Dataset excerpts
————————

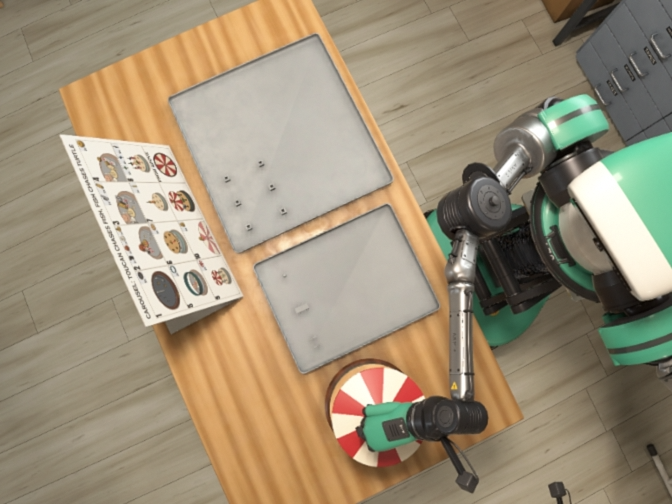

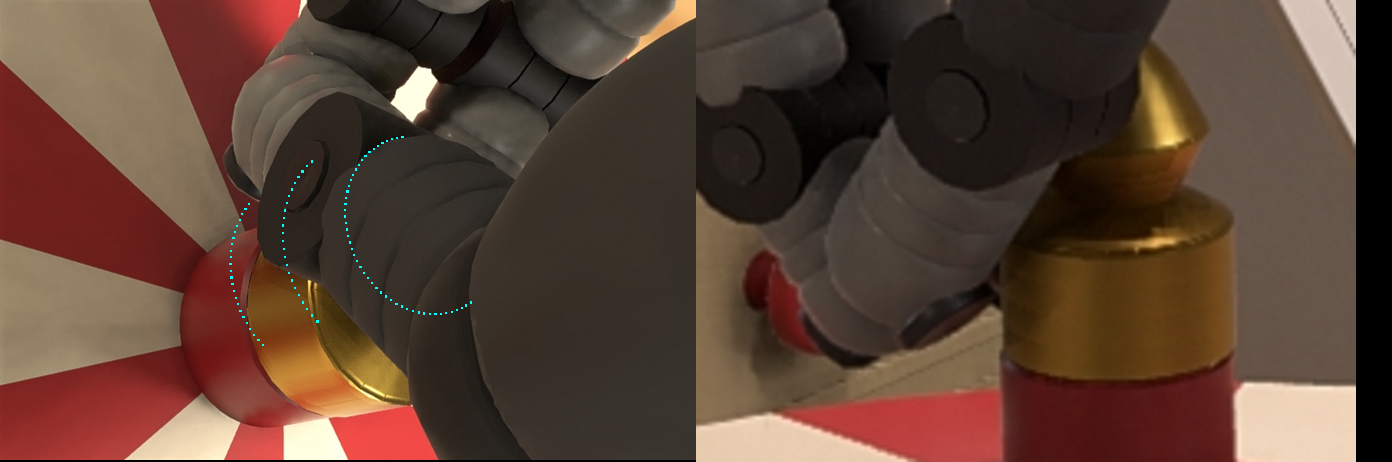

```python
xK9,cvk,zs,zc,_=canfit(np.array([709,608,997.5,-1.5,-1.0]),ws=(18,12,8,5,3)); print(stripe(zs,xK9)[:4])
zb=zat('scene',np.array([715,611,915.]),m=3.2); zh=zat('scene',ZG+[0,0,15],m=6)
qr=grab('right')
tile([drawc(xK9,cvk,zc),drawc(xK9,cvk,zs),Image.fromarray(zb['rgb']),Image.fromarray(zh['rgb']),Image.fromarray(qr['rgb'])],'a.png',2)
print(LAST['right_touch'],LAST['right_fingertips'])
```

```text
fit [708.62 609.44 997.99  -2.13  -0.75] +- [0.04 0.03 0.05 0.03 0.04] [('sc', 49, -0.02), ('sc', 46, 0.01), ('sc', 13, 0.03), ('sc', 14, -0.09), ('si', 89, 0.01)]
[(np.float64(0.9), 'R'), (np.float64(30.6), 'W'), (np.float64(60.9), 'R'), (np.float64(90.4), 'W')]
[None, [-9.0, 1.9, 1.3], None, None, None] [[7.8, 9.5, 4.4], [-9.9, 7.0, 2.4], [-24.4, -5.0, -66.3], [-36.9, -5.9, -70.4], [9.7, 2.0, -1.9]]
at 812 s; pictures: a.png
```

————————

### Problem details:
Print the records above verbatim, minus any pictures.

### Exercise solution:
```python
xK9,cvk,zs,zc,_=canfit(np.array([709,608,997.5,-1.5,-1.0]),ws=(18,12,8,5,3)); print(stripe(zs,xK9)[:4])
zb=zat('scene',np.array([715,611,915.]),m=3.2); zh=zat('scene',ZG+[0,0,15],m=6)
qr=grab('right')
tile([drawc(xK9,cvk,zc),drawc(xK9,cvk,zs),Image.fromarray(zb['rgb']),Image.fromarray(zh['rgb']),Image.fromarray(qr['rgb'])],'a.png',2)
print(LAST['right_touch'],LAST['right_fingertips'])
```

```text
fit [708.62 609.44 997.99  -2.13  -0.75] +- [0.04 0.03 0.05 0.03 0.04] [('sc', 49, -0.02), ('sc', 46, 0.01), ('sc', 13, 0.03), ('sc', 14, -0.09), ('si', 89, 0.01)]
[(np.float64(0.9), 'R'), (np.float64(30.6), 'W'), (np.float64(60.9), 'R'), (np.float64(90.4), 'W')]
[None, [-9.0, 1.9, 1.3], None, None, None] [[7.8, 9.5, 4.4], [-9.9, 7.0, 2.4], [-24.4, -5.0, -66.3], [-36.9, -5.9, -70.4], [9.7, 2.0, -1.9]]
at 812 s; pictures: a.png
```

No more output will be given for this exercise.